National Post Restaurant Review July 4 2009 MID YEAR RATINGS

Where to Eat First In Toronto…

Food’s taking a beating in the recession and mother nature ain’t helping. David Cohlmayer of Cookstown Greens, a major source for local produce,  reports that erratic spring weather is playing havoc with the availability of his hot-weather crops.

Prices are rising with significant impact on restaurants..  The city’s fresh,local, organic pioneer Jamie Kennedy is retrenching, his signature place Jamie Kennedy Wine bar is for sale and he’s downscaled to sandwiches at JK at the Gardiner.

The emphasis now has shifted to cooking, the name of the game is prix fixe. I wonder whether it’s necessary to have the Summerlicious program, which started on July 3. Instead of putting restaurants through the Summerlicious boot camp, why didn’t the city just promote the restaurants directly? At this time,  restos don’t need sales hounds but customers committed to eating well.

The good news is that when I went to give midyear rating to city restos, I found a heartening trend – quality is up.

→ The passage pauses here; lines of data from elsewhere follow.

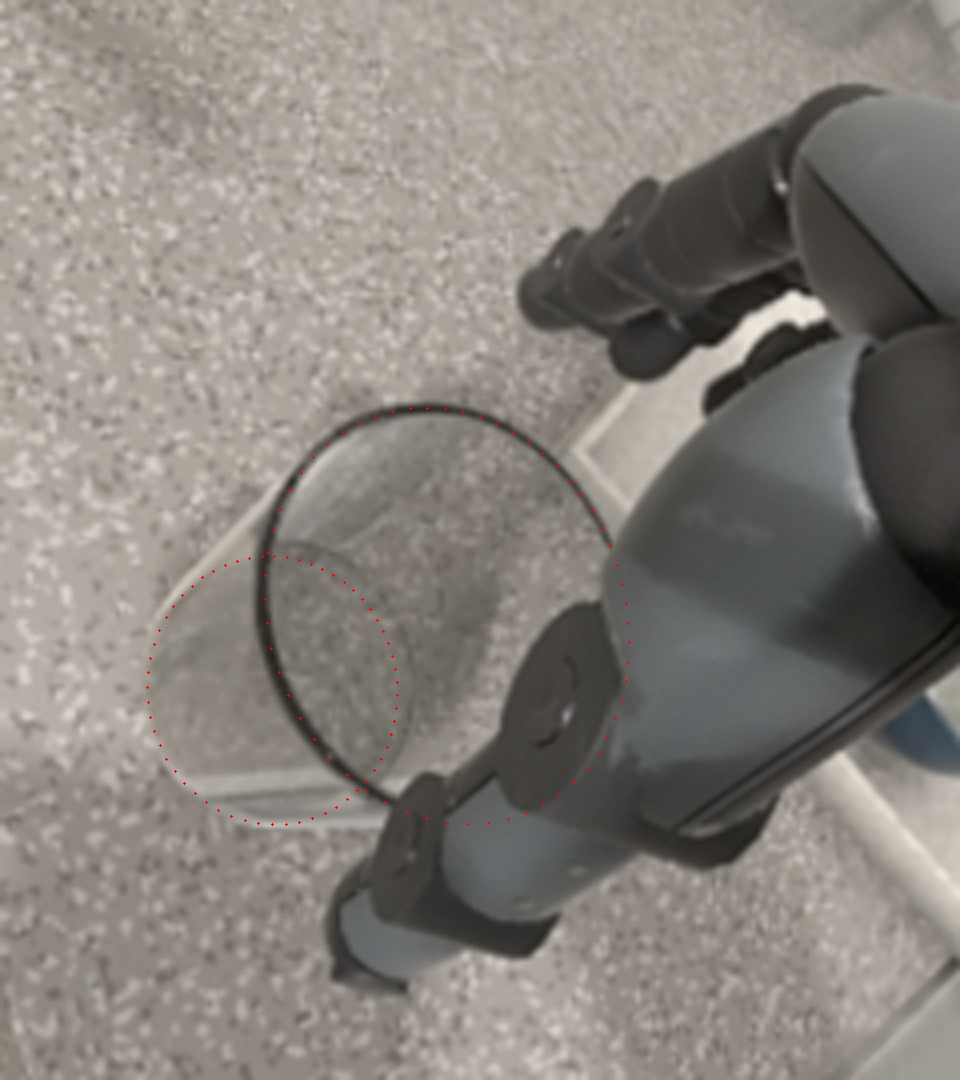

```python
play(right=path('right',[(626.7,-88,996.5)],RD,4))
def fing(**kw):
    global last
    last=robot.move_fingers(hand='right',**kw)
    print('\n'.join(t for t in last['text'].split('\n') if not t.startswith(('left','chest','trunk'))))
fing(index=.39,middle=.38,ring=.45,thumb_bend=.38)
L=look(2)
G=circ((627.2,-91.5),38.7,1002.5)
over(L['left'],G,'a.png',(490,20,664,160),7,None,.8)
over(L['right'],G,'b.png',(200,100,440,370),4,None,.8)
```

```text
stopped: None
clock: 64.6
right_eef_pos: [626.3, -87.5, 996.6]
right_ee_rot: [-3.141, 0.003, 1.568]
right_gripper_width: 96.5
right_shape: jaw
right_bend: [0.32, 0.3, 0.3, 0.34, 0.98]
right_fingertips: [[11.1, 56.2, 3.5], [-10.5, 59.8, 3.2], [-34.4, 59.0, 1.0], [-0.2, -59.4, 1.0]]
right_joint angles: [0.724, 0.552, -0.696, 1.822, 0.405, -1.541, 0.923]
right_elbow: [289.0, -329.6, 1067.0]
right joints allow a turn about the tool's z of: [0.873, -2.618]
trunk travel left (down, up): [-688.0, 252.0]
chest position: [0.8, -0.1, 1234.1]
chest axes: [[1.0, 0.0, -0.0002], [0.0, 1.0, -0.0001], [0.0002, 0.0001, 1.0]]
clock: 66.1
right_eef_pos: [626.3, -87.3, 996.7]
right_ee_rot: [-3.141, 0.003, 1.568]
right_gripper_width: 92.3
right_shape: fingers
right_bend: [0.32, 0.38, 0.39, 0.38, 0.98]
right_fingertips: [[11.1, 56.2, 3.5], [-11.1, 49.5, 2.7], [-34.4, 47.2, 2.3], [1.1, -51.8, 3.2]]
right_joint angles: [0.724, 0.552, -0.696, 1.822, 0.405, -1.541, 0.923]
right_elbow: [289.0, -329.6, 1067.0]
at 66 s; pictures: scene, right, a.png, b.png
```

My picks for a great night out. First the four restaurants which define for me Toronto’s gastronomic character. They’re all chef –owned (or co-owned) which makes them more personal and distinct from restaurants owned by groups.

Madeline’s. 602 King W. 416 603 2205

Domenic Amaral (inspired by Susur Lee) is maestro of the most creative cooking shop in town, a large menu of shared plates that ranges deliciously across the range of Eurofusion with Asian tweaks. The crispy Cornish  hen  is non pareil, crunchy without, moist within. $17

Didier. 1496 Yonge Street 416 925-8588 A city without a classic French place is hardly a food city. Didier Leroy, recently named a Maitre Cuisinier de France for his Escoffier-inspired menu,  flies the flag with panache. A perfect handcut steak tartar is part of the nightly $68 Prix Fixe dinner.

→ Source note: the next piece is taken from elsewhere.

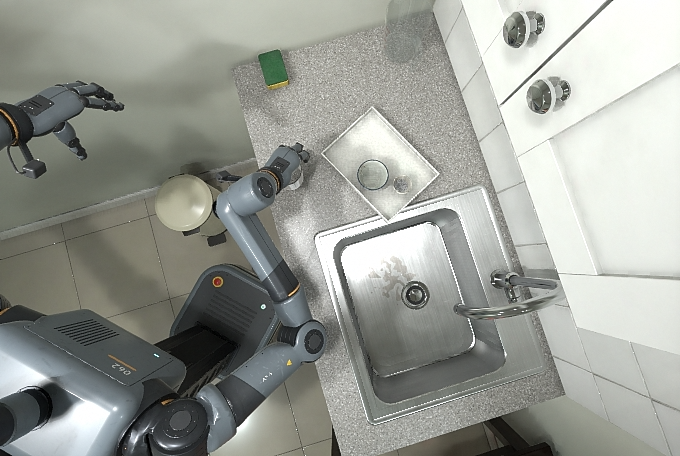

Mistura. 265 Davenport Road  416 515-0009  Skip the shrink and go to showman (Food Channel) Massimo Capra’s comfort zone for a menu of rich even riotous dishes- handcut spaghetti  Nova Scota Lobster, zenzero, diced tomato, leeks, garlic and scallions $22.

Colborne Lane. 45 Colborne St 416 368-9009 Claudio Aprile’s personal take on techno-emotional stream of consciousness is an inspiring jolt to conventional Toronto. Big hit: Tea smoked squab breast, squab confit, foie gras croquette, date and chocolate sauces, cocoa crumbs, brussel sprouts. $33
Stalwarts

Scaramouche. One Benvenuto Place 416-961-8011. Great view plus Keith Frogett’s skilful presentation of mod Canadian .Pasta Bar winner is grilled provimi calf’s liver $26. Lobster festival til July 30.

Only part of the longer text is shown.